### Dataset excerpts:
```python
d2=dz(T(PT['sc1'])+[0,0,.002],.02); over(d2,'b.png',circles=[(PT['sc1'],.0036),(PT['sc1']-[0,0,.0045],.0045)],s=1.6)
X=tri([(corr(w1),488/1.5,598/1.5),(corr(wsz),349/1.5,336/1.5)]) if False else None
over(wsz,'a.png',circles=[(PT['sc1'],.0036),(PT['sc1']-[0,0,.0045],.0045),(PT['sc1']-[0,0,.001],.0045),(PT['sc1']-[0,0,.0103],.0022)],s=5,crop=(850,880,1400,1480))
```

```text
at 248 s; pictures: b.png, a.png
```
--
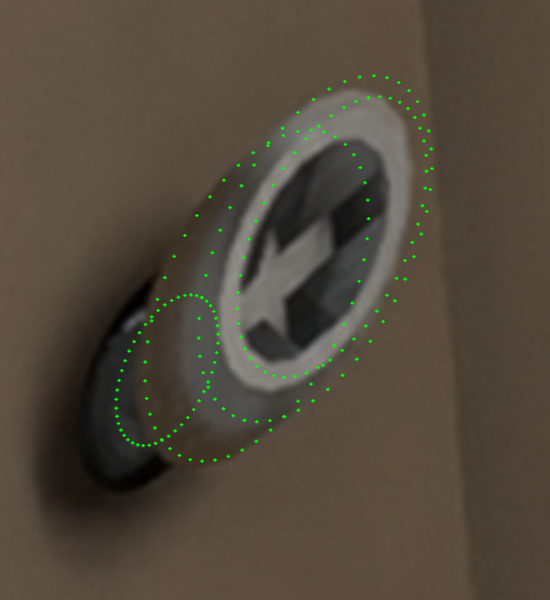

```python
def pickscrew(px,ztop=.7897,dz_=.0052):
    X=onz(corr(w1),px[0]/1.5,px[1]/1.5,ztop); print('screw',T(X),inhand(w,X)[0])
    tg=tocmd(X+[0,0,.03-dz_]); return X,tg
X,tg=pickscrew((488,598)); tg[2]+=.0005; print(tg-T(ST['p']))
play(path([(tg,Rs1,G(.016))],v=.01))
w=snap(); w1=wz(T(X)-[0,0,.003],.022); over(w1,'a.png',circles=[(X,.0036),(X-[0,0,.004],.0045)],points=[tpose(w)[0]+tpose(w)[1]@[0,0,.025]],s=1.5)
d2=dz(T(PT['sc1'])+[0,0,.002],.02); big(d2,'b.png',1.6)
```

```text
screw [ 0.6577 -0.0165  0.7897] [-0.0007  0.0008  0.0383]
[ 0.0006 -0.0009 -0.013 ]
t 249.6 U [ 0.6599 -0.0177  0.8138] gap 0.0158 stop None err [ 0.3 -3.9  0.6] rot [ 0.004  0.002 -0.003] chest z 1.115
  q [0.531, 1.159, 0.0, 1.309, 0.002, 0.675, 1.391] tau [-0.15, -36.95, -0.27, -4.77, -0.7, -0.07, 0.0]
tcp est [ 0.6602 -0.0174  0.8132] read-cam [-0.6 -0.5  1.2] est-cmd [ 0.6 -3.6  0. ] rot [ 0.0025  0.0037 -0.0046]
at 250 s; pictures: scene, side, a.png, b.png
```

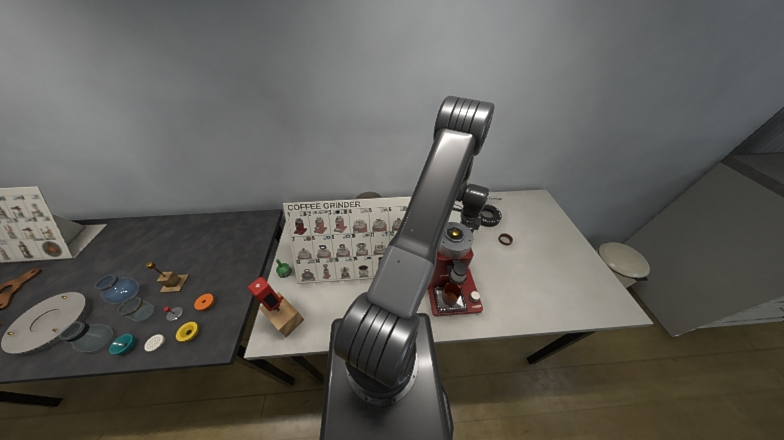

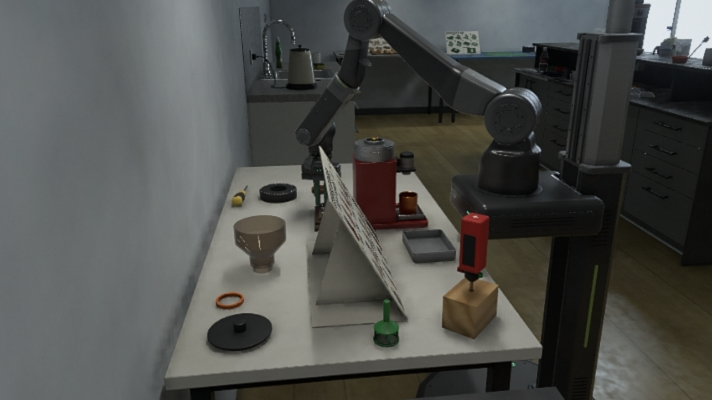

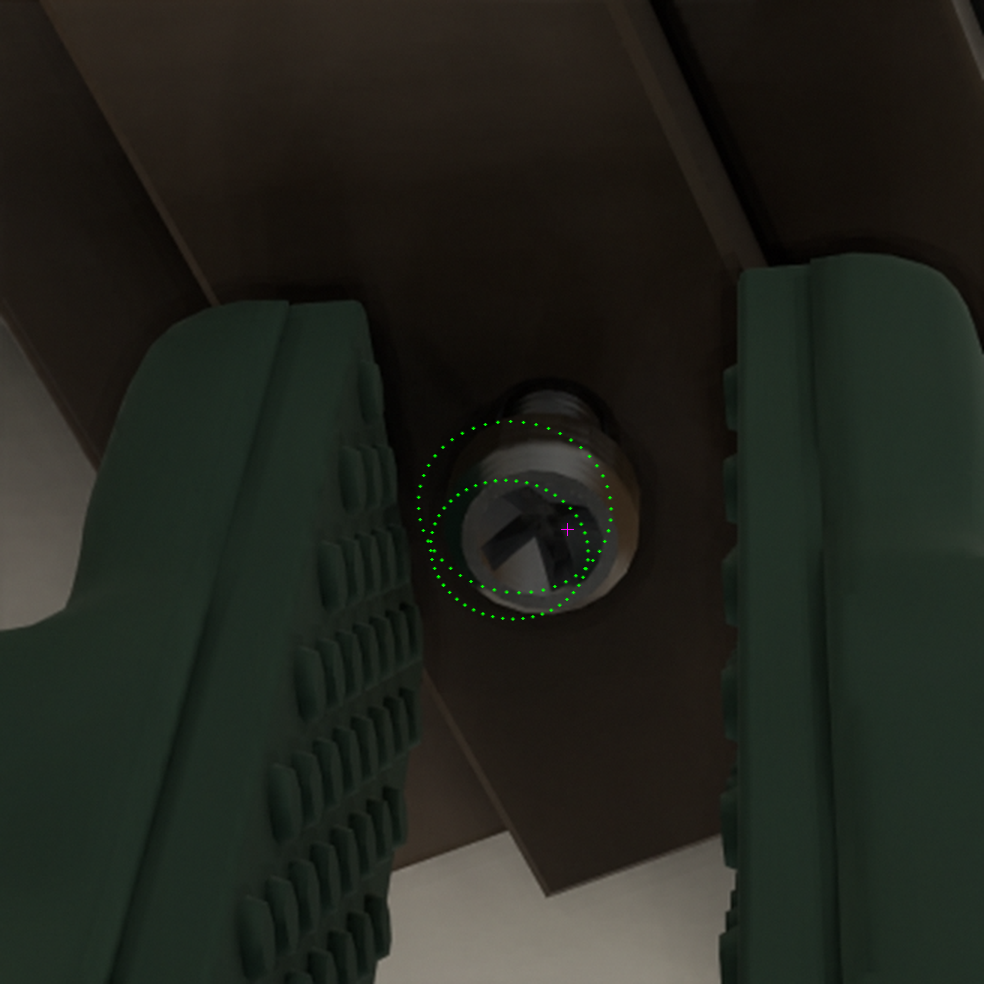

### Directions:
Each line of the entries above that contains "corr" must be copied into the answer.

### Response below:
X=tri([(corr(w1),488/1.5,598/1.5),(corr(wsz),349/1.5,336/1.5)]) if False else None
    X=onz(corr(w1),px[0]/1.5,px[1]/1.5,ztop); print('screw',T(X),inhand(w,X)[0])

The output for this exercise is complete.